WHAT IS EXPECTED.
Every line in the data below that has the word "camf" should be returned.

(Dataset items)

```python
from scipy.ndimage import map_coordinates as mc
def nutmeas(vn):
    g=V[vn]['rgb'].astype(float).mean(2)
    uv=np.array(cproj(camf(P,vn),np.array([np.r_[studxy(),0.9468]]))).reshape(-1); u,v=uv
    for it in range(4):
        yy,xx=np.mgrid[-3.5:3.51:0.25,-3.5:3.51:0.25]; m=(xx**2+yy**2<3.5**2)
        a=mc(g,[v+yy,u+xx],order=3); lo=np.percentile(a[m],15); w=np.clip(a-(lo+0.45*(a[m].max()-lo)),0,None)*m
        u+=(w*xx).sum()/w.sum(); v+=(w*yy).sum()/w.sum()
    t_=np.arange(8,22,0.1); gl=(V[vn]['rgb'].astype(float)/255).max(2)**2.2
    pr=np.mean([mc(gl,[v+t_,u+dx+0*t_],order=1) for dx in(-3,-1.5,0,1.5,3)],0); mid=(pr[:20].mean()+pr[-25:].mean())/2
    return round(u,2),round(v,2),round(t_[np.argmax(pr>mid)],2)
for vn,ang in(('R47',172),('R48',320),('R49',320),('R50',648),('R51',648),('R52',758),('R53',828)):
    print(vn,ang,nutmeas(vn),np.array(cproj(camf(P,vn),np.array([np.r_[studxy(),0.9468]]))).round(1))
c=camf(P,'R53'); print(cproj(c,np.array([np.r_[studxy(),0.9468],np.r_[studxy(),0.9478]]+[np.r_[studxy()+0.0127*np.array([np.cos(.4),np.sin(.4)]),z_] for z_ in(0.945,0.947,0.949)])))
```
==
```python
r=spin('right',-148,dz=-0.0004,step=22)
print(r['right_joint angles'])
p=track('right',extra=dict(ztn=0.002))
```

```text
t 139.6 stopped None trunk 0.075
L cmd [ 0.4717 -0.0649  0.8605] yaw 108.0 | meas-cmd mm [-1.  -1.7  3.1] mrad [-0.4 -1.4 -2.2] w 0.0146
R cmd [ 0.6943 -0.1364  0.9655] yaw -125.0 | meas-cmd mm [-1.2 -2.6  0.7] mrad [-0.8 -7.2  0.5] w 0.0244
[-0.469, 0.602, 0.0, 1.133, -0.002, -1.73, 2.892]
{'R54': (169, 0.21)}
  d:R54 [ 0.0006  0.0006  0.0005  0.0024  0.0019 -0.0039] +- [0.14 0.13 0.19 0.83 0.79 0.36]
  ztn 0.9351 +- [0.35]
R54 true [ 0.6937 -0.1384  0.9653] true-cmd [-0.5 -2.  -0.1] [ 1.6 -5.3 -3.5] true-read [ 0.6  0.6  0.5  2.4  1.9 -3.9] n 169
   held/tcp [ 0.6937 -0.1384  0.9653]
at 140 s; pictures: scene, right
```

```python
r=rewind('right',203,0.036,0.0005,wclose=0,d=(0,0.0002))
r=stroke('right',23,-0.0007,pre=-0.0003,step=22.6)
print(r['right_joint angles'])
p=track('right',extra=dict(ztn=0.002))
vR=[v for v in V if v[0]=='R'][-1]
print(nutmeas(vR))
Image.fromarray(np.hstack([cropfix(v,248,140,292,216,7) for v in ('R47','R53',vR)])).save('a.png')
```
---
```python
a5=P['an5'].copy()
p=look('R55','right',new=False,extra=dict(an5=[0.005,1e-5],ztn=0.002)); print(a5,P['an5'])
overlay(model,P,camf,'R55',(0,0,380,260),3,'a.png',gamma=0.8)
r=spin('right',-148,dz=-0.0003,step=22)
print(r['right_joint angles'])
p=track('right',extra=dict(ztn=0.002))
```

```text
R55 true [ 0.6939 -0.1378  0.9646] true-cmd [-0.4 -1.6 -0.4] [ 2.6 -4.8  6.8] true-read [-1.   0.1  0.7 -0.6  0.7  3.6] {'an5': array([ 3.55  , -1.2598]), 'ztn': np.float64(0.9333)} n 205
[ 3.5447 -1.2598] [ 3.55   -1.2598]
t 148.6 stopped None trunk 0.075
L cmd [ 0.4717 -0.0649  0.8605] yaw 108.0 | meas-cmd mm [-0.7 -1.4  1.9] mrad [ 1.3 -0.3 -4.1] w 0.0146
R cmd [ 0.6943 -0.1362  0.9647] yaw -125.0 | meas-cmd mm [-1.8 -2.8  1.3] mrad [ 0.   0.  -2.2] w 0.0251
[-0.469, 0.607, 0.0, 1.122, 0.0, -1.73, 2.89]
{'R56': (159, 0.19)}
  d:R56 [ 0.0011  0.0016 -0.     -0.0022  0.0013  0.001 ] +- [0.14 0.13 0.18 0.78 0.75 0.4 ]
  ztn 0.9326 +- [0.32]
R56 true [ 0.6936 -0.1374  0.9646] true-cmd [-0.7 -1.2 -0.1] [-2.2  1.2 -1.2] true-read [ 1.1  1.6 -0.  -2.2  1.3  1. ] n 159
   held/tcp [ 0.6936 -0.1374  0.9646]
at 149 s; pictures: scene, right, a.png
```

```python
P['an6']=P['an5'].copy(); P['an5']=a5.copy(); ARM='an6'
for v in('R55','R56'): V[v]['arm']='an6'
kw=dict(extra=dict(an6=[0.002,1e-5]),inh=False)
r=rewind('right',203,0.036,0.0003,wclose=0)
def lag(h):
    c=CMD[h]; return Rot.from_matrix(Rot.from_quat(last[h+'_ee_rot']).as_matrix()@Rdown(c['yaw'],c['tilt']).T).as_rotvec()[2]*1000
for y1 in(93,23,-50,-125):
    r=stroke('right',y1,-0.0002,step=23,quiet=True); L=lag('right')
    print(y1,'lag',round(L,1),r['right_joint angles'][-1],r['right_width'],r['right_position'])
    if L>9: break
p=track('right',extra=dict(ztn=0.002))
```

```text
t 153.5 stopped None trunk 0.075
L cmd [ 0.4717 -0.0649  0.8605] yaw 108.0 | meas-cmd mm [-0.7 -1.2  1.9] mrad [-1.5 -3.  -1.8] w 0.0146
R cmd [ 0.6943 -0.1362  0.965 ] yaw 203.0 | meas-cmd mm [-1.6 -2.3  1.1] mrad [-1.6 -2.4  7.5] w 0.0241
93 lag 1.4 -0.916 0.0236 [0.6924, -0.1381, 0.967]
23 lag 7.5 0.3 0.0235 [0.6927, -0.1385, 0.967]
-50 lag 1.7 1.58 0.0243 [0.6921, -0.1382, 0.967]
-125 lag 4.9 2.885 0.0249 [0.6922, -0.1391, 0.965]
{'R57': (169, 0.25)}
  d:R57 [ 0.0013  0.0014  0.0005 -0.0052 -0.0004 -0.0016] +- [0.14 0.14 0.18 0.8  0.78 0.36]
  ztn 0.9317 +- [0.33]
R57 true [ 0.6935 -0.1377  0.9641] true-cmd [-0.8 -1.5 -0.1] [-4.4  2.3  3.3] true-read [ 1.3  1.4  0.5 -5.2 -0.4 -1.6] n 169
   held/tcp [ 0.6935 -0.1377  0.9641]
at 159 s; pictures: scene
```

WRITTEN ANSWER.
    uv=np.array(cproj(camf(P,vn),np.array([np.r_[studxy(),0.9468]]))).reshape(-1); u,v=uv
    print(vn,ang,nutmeas(vn),np.array(cproj(camf(P,vn),np.array([np.r_[studxy(),0.9468]]))).round(1))
c=camf(P,'R53'); print(cproj(c,np.array([np.r_[studxy(),0.9468],np.r_[studxy(),0.9478]]+[np.r_[studxy()+0.0127*np.array([np.cos(.4),np.sin(.4)]),z_] for z_ in(0.945,0.947,0.949)])))
overlay(model,P,camf,'R55',(0,0,380,260),3,'a.png',gamma=0.8)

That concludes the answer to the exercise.